As for the icon- WOW. There is so much about this icon that I love that I hardly know where to begin. The name of this icon (as seen on the reverse of the prayer leaflet) is the Missioning of Xavier. It was written by iconographer Kathy Sievers who clearly knows a thing or two about traditional iconography.
To give you some context, this icon depicts the moment St. Ignatius sends his good friend, St. Francis Xavier, on an evangelization mission that would take him to India, China, Japan, Malaysia, and even Sri Lanka! As my friend, Rod, would later point out, he was second only to St. Paul in his missionary endeavors!
As this icon is about St. Francis, we'll begin with him as our focal point:
He is seated in a boat and is focused intently on the directive being offered to him by Ignatius. The directive, familiar to any Ignatian (or old school Catholic who had to write "AMDG" atop their homework), is "Ad Majorem Dei Gloriam," meaning "For the Greater Glory of God." Being so focused on this directive while grasping it in his left hand indicates that Francis accepted this mission both in thought and action.
Rather than coloring his robes strictly black (which, in iconography, indicates death/evil), she chose a very specific blend of colors. However, before I can discuss the colors of his robe, I must explain the boat dear Francis finds himself in.
Early in Christian art, the Church was symbolized by a boat (the Barque of St. Peter). That tradition is happily kept alive in this icon. The mast is a Latin Cross and its white sail (indicating purity) is tied at seven distinct points (5 visible and 2 hidden by Ignatius). These seven points are, in fact, the Seven Sacraments that the Church inevitably brings with Her wherever She goes. The gold band encircling the edge of the sail (like a wedding ring!) is reminscent of white chasubles edged in gold for special feasts. The boat, itself, is painted with notes of deep red and gold. Red is the color of the Holy Spirit (fire) and blood (sacrifice). Gold indicates divinity (or sanctity which is why halos are gold). The red and gold from the boat seep into Francis' cassock which is highlighted in blue, the color of Our Lady.
[Fun fact: Ignatians were known to tie blue sashes around their waists for special missions or Marian Feasts ala knights who tied the kerchief of a lover to their armor as they rode into battle. Ignatians were deeply devoted to Our Lady, so seeing hints of blue in Francis' cassock is an homage to being under her protection (similar to how those who wear the Scapular are considered under Mary's special protection).]
Thus, we see in Francis' cassock all these colors combined and it's almost as if Francis and the boat (Church) are one. Gah - I just love it!

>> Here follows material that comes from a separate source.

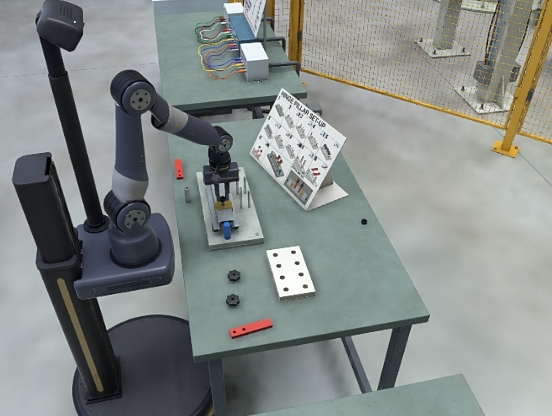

Moving on to Ignatius, you'll see that he, too, doesn't have a strictly black cassock because in iconography, black is the color of evil/death. To skirt this, a very deep blue is used with white highlights, hinting at Ignatius' purity. He is standing above Francis, indicating the clear hierarchy between them. His hand is raised in blessing while he entrusts the mission to his dear friend. All around them is a dazzling gold that almost shines through the computer screen (I can only imagine how gorgeous it must be in person). The gold symbolizes God's Divine blessing over the men, the mission, and the Church.

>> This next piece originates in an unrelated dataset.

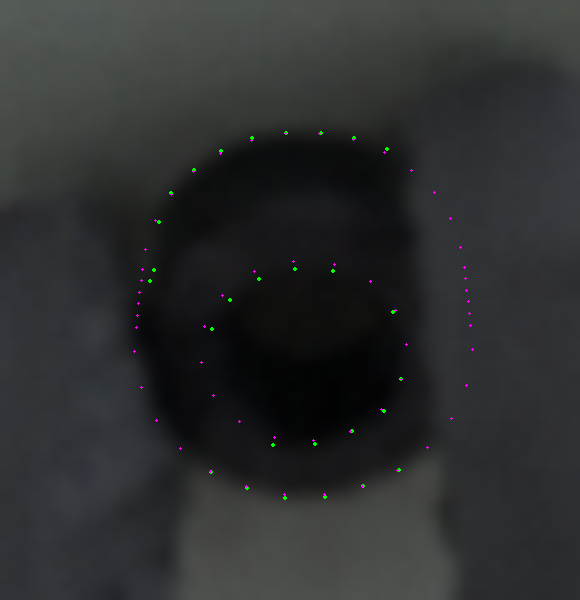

Finally, there's a little stack of rocks in the bottom righthand corner, just behind Ignatius. Believe it or not, this little rocky structure is my favorite part of the entire icon!
In order to get to the boat, both men had to come "down the mountain" so to speak.

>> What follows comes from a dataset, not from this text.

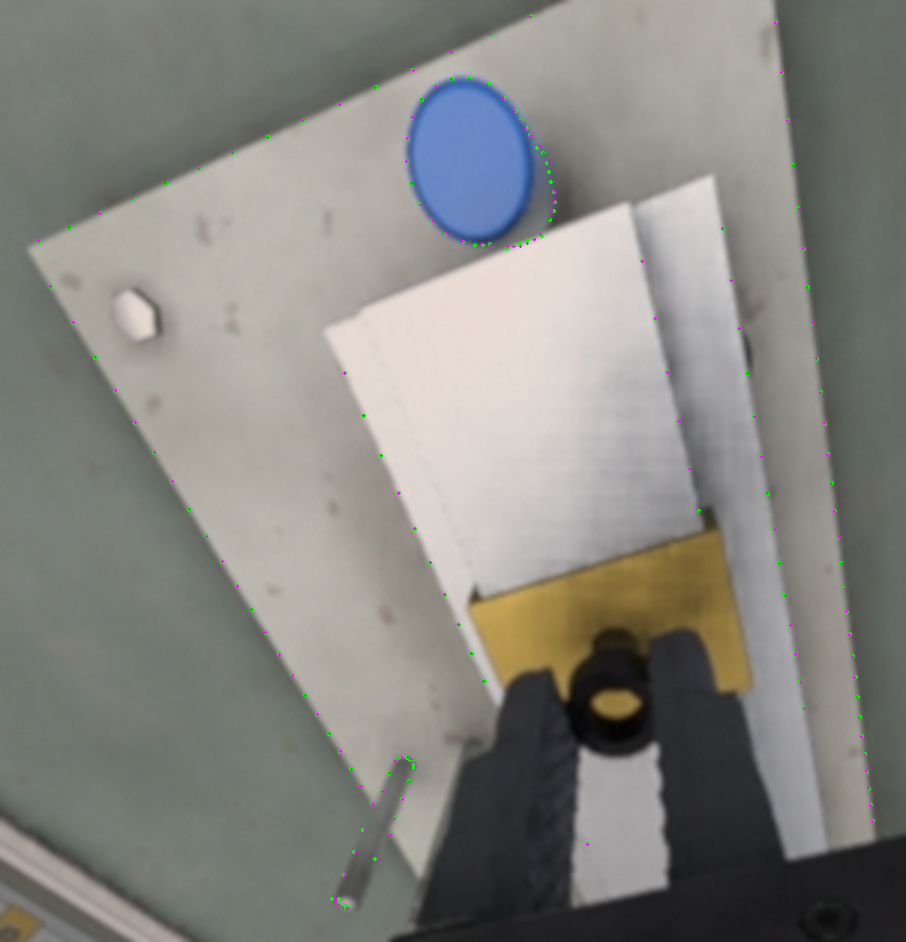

Both are brilliant, lofty saints who could have easily continued to strive for God "in the clouds" (meaning all philosophy). Ignatians, though, aren't known for being strictly philosophers, though, are they?
No. They're known for coming "down the mountain" to be among those most in need of help. While spirituality is very much central to the Ignatian order, recognizing God's Presence in all things necessitates going out to meet Him where He is. The hint of rocks to the right is a subtle reminder of that.
What a brilliant, inspired touch! I love it so very much!
So Happy 500th Anniversary, St. Ignatius! I'm sure all the Jesuits who have followed after you these last few centuries appreciate your change of heart!
And to Rod, as always, thanks for sharing these bits of Sacred Art with me!